Posted by Bill White at November 6, 2006 08:08 PM

Quote from Bill: "In "Matrix" evil computers keep humanity enslaved for reasons I found highly implausible. In the real world, why would they bother?"

Because there was a nascent curiosity on the part of the machines about their creator. They in a way viewed us as their god. We after all created them in the image of man. Which leads one up to the question: What would you do if you could trap God in a bottle?

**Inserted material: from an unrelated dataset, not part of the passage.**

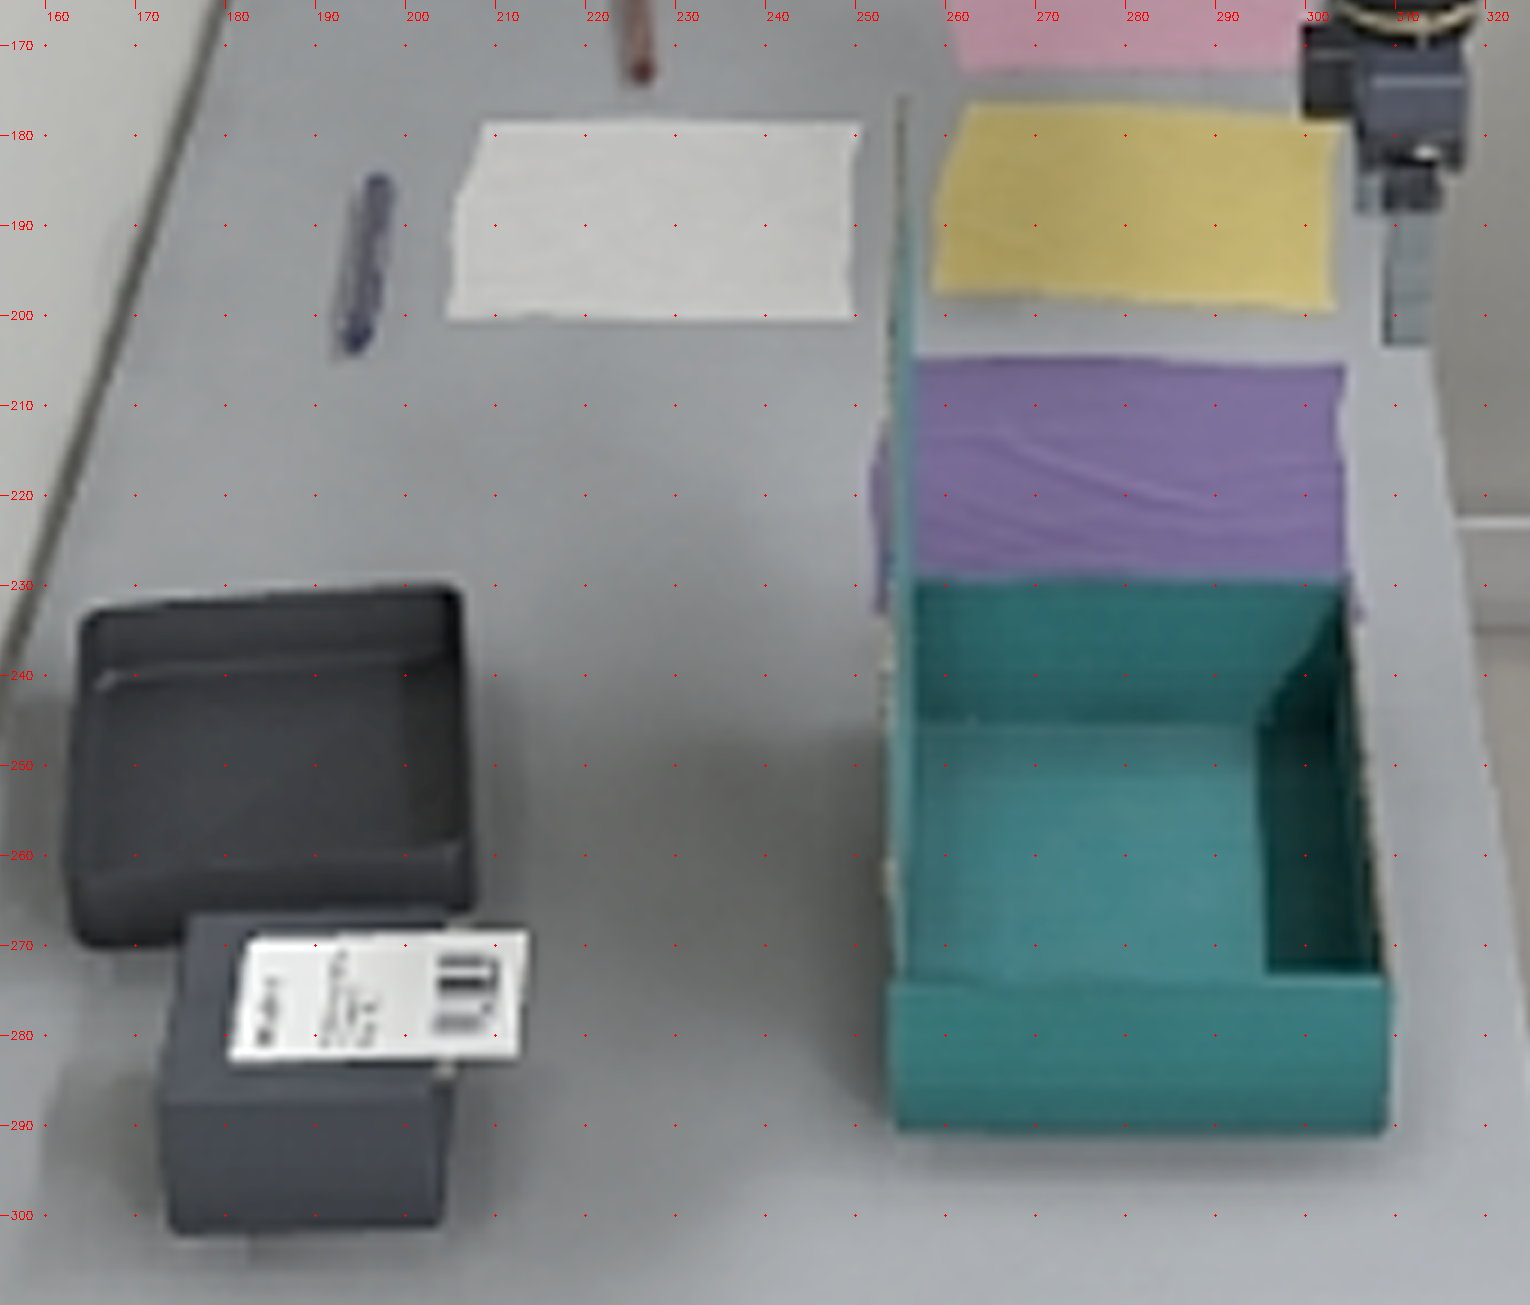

I don't think one could bring themselves to completely destroy God out of spite for all those things we felt he/she/it had done to wrong in the past. Then you would in a sense be destroying the link to understanding one's self.

Chicken Soup for the Matrix soul.

Posted by Josh Reiter at November 7, 2006 03:40 AM

A very nice reply, Josh.

Perhaps I mis-remember the movie because the thought in my mind was that they were harvesting body heat or some such nonsense. But if Morpheus was lying to Neo (or just confused) then maybe that surface explanation was intended to be nonsense.

Perhaps a more succinct answer would be that the Matrix computers keep people alive because they love people.

Curious, indeed. But are we (should we be) eager to embrace such a future?

Posted by Bill White at November 7, 2006 06:22 AM

I wonder who told him that humans have a reproductive instinct? We certainly have a *sex drive*, but that's not the same thing at all, at least now that sex and reproduction are decouplable.

Possibly such an instinct will develop in time, but I'm not going to hold my breath.